Franz Rauch (1851–)
Persönliche Daten
Familienverhältnisse
Vater: Franz Rauch: befugter Pfadler (Textilverkäufer) und Schneidermeister; Heirat mit:
Mutter: Franziska Rauch, geborene Prösenhuber: Hausfrau
Biographie
Franz Rauch absolvierte eine Spenglerlehre und schloss sich als Spenglergehilfe in Wien der radicalen Arbeiterbewegung an. Am 15. November 1881 fand am Nachmittag in »Zobel’s Bierhalle« (Franz Zobel) in Fünfhaus (Niederösterreich [zu Wien 15.]), Gasgasse 4–6 / Zwölfergasse 3–15, eine Volksversammlung gegen den Gewerbetag statt, an welcher etwa sechshundert Personen teilnahmen. Nach den Referaten des Tischlergehilfen Alois Treibenreif (1836–1903), des Webergehilfen Franz Schustaczek (1850–1908) und des Tischlergehilfen Johann Kompoß (1842–192?) kam es zu einer heftigen Debatte. Franz Schustaczek wurde vom Behördenvertreter das Wort entzogen, als er anlässlich des ersten Tagesordnungspunkts, nämlich einer Resolution des Gewerbetages, an der liberalen Presse Kritik übte. »Ausreden lassen!« riefen die Anwesenden. Es entstand ein Tumult, die Versammlungsteilnehmer weigerten sich, den Saal zu räumen, und es kam zu einem Handgemenge. Rufe wie »Hinaus mit der Polizei! « und »Es lebe die Freiheit!« wurden laut. Die anwesenden Sicherheitswachleute zogen die Säbel, Franz Rauch sowie der Tischlergehilfe Johann Feichtinger (1858–?) wurden verhaftet, in das Polizeikommissariat Sechshaus (Niederösterreich [zu Wien 15.]) eingeliefert und am 16. November 1881 ins Landesgericht Wien überstellt. Wegen dieses Tumults fand am 11. Jänner 1882 vor dem Landes- als Erkenntnisgericht Wien der Prozess gegen Feichtinger und Rauch statt.
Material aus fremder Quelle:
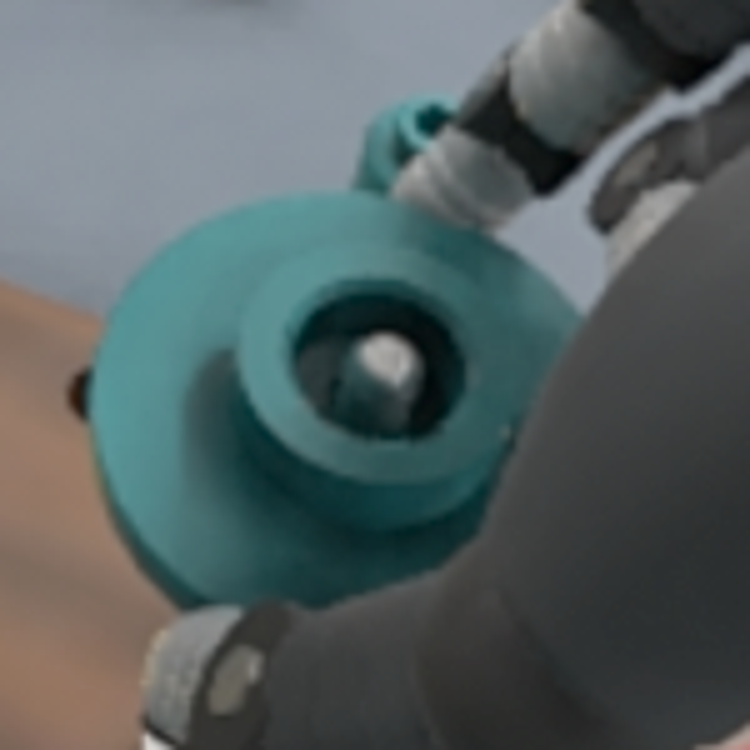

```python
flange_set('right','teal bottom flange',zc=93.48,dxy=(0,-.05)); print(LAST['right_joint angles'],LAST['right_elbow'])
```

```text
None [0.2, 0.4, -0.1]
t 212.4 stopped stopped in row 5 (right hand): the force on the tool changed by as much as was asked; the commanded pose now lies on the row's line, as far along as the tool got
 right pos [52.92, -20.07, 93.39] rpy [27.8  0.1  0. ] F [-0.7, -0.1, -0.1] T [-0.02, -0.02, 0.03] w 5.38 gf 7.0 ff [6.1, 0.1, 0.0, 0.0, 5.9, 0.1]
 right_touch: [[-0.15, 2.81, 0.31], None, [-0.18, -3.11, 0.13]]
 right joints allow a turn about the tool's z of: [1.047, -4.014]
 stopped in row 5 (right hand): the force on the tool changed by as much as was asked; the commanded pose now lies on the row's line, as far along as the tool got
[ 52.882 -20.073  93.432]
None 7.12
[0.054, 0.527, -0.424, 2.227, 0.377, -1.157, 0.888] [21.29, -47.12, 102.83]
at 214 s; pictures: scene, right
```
Im Sinne der Anklage wurden Franz Rauch wegen Vergehens des Auflaufs, weil er eine Verhaftung verhinderte, zu sechs Monaten schwerem Kerker und Johann Feichtinger wegen Vergehens des Auflaufs durch Behinderung von Amtspersonen zu zwei Monaten strengem Arrest verurteilt. Franz Rauch, der in Göllersdorf (Niederösterreich) einsaß, veröffentlichte nach seiner am 11. Juli 1882 erfolgten Entlassung in der Nummer 68 (27. Juli 1882) der Zeitung »Die Zukunft« (Wien) einen ausführlichen, namentlich gezeichneten Bericht über die schrecklichen Zustände in diesem Gefängnis.1
Franz Rauch wurde im Februar 1884 aufgrund der Ausnahmsverordnungen vom 30. Jänner 1884 aus Wien ausgewiesen und unter polizeiliche Überwachung gestellt: »762 Rauch Franz, Spengler, geb. 1851 u . zuständ. Graz, konfessionslos, mittelgr., stark, mit oval. Ges., dunkelbld. H. u. Augenbr., breiter Stirne, grauen Augen, kl. Nase und Mund, br. Schnurr- u. Vollb., ovalem Kinn, der linke Daumen ohne Nagel u. dick, deutsch sprechend.«2
Da Franz Rauch weder in Gmunden (Oberösterreich), Ischl [Bad Ischl] (Oberösterreich) noch Salzburg (Salzburg) Arbeit finden konnte, begab er sich nach Bayern, von wo er aber bereits am 11. April 1884 ausgewiesen wurde: »1851 Rauch Franz, Spänglergeh., – Bl. Nr. 15, Art. 762 v. J. 1884 – wurde laut Mittheilung der kön. Pol.-Dion. zu München vom 22/4. l. J. mittelst Ausweisungs-Rescriptes d. kön. baier. Staatsministeriums des Innern, ddo. 11/4. 1884, Nr. 5007, wegen fortgesetzter agitatorischer Thätigkeit im sozial-revolutionären Sinn aus dem Königreiche Baiern ausgewiesen u. ist am 19. d. M. von dort nach Innsbruck abgereist. K. k. Polizei-Direktion Wien 28/4.84.«3
Franz Rauch suchte daraufhin in Budapest (Ungarn) Zuflucht. Vermutlich am 25. August 1884 fand in Budapest eine Hausdurchsuchung bei dem erst kürzlich hierher gezogenen Eisengießer Edurd Tetzel (1866–?) statt. Angeblich fand die Polizei so genannte Höllenmaschinen, die bei der Versendung in Schatullen Dynamit zu Explosion brächten, weiters Gussformen für Dynamitbomben und eine halbfertige, noch mit Sand gefüllte Pistonbombe. Eduard Tetzel und drei weitere, aus Wien ausgewiesene Radicale, die gerade in der Wohnung anwesend waren, wurden ebenfalls festgenommen: Franz Rauch, der erst am 21. August 1884 in Budapest eingetroffene Schneider Arnold Mrňa (1860–1884) und der Kupferschmiedgehilfe Karl Urbanek (1848–?). Obwohl man ihnen kein direktes Verbrechen nachweisen konnte, wurden Rauch, Mrňa, Tetzel und der am 9. September 1884 neuerlich verhaftete Urbanek im September 1884 wegen staatsgefährdender Umtriebe aus sämtlichen Ländern der ungarischen Krone (also aus der ungarischen Reichshälfte der Österreichisch-Ungarischen Monarchie) für immer ausgewiesen und in die österreichische Reichshälfte abgeschoben. Mit dieser Aktion der Behörden schied Ungarn als Rückzugsfeld österreichischer Radicaler endgültig aus.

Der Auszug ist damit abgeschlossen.